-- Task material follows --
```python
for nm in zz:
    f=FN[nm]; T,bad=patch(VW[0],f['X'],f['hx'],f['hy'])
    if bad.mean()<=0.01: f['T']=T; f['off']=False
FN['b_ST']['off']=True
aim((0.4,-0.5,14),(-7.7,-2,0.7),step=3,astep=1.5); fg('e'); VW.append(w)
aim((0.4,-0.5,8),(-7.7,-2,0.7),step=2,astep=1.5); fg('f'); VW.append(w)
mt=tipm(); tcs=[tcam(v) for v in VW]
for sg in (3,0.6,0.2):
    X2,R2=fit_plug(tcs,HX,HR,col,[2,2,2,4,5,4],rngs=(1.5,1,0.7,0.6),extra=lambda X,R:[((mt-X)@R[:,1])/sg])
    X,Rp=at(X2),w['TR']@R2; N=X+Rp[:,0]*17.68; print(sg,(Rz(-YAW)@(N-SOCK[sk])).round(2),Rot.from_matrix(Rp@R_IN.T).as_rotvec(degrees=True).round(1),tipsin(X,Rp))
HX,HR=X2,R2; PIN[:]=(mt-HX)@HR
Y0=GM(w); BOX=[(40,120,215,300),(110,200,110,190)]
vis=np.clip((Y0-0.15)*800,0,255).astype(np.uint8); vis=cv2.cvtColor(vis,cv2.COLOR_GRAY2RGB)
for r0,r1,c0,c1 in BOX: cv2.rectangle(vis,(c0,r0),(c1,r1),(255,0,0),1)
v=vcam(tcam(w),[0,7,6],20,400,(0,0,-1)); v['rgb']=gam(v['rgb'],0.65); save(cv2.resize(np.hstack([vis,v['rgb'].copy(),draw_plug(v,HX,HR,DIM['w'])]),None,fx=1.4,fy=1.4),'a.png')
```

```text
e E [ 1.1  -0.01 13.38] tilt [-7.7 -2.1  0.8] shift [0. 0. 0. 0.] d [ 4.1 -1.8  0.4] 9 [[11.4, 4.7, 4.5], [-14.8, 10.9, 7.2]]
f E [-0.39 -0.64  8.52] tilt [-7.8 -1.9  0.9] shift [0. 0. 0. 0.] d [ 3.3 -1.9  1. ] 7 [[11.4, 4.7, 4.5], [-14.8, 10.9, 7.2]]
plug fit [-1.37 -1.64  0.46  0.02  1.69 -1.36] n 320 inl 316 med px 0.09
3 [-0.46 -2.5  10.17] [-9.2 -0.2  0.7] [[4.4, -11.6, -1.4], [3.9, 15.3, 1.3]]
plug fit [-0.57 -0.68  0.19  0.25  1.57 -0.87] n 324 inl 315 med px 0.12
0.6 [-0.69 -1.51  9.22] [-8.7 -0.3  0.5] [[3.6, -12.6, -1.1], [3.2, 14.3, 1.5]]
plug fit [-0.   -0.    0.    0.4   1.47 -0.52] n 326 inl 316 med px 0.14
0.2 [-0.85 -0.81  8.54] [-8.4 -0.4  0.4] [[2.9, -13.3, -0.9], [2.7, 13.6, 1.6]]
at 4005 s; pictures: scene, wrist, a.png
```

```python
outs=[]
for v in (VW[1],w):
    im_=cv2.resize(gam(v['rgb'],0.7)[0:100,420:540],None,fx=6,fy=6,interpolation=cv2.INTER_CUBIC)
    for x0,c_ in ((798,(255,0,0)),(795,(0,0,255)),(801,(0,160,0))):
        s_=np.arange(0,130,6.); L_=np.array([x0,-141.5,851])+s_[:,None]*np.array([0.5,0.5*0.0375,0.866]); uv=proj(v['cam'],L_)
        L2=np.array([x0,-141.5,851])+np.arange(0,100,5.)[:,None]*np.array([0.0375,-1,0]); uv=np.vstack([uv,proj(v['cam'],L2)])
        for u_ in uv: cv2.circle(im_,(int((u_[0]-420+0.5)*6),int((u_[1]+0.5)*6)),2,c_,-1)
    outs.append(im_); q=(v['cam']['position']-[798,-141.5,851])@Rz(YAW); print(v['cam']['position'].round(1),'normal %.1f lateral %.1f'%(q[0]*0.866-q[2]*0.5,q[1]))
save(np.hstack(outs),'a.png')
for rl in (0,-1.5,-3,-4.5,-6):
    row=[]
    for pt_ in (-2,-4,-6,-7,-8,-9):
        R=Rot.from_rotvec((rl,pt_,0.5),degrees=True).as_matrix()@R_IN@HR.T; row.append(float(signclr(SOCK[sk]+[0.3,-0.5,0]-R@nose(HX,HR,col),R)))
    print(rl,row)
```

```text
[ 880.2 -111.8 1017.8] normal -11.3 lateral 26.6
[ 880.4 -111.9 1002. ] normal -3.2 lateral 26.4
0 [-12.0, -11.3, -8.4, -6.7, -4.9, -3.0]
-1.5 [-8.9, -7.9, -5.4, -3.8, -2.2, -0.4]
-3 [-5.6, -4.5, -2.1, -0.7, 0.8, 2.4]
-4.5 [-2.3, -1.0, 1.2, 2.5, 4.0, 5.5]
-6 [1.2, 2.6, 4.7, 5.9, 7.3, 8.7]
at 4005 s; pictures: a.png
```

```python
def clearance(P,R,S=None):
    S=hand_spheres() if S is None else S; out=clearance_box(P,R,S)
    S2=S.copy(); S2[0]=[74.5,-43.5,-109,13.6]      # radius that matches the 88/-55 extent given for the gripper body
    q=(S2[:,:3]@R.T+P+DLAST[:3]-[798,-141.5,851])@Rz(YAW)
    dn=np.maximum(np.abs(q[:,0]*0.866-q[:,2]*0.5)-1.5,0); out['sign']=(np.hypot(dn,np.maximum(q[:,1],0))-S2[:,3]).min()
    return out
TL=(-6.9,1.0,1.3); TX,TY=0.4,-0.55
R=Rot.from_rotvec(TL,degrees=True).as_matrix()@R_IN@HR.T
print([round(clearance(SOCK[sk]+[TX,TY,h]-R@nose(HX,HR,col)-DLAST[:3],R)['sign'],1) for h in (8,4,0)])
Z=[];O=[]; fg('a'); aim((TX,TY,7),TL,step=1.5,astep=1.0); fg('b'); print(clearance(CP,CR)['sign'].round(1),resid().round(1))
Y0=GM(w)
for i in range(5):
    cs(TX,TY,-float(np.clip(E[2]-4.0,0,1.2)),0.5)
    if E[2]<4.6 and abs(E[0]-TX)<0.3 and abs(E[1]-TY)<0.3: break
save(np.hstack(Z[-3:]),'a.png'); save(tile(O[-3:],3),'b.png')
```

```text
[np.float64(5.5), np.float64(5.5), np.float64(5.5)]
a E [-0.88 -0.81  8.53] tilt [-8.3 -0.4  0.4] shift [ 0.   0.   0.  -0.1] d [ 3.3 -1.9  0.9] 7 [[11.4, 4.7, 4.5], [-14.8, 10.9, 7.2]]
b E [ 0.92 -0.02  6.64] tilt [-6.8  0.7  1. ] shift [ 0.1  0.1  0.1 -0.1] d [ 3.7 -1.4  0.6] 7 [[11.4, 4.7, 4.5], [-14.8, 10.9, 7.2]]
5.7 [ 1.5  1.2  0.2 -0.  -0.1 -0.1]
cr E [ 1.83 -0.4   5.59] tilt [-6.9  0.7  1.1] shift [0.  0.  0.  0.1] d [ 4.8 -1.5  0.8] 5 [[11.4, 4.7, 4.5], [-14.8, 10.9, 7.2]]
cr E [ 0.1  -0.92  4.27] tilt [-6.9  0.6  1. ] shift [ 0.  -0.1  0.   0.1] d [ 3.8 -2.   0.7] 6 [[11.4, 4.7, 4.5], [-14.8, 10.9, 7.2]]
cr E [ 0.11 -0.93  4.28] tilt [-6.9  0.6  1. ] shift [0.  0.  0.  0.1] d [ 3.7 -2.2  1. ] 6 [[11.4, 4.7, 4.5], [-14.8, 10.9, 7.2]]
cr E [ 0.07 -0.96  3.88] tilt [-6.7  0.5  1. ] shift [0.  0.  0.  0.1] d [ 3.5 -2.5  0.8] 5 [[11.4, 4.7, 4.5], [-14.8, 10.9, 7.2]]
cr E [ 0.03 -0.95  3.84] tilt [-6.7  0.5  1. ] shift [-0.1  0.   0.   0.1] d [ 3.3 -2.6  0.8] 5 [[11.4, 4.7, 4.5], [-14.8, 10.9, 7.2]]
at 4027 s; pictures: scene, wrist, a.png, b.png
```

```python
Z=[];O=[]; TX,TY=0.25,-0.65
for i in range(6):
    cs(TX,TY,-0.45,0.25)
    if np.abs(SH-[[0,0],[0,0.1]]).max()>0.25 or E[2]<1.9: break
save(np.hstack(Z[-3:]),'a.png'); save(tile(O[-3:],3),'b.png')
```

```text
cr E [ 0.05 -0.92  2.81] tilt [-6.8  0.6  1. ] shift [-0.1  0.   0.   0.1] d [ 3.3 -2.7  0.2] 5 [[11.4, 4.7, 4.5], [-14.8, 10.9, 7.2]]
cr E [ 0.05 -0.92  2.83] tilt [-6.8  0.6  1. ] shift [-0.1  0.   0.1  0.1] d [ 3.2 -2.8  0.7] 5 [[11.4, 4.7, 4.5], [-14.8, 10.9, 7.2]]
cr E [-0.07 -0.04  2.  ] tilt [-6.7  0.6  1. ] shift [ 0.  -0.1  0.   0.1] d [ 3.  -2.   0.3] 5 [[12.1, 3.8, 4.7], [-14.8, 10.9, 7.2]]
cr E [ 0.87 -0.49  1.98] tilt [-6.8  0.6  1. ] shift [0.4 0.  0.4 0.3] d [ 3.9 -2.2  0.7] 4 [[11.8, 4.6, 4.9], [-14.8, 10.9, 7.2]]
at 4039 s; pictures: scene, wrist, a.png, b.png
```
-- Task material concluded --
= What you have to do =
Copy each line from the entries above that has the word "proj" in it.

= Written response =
        s_=np.arange(0,130,6.); L_=np.array([x0,-141.5,851])+s_[:,None]*np.array([0.5,0.5*0.0375,0.866]); uv=proj(v['cam'],L_)
        L2=np.array([x0,-141.5,851])+np.arange(0,100,5.)[:,None]*np.array([0.0375,-1,0]); uv=np.vstack([uv,proj(v['cam'],L2)])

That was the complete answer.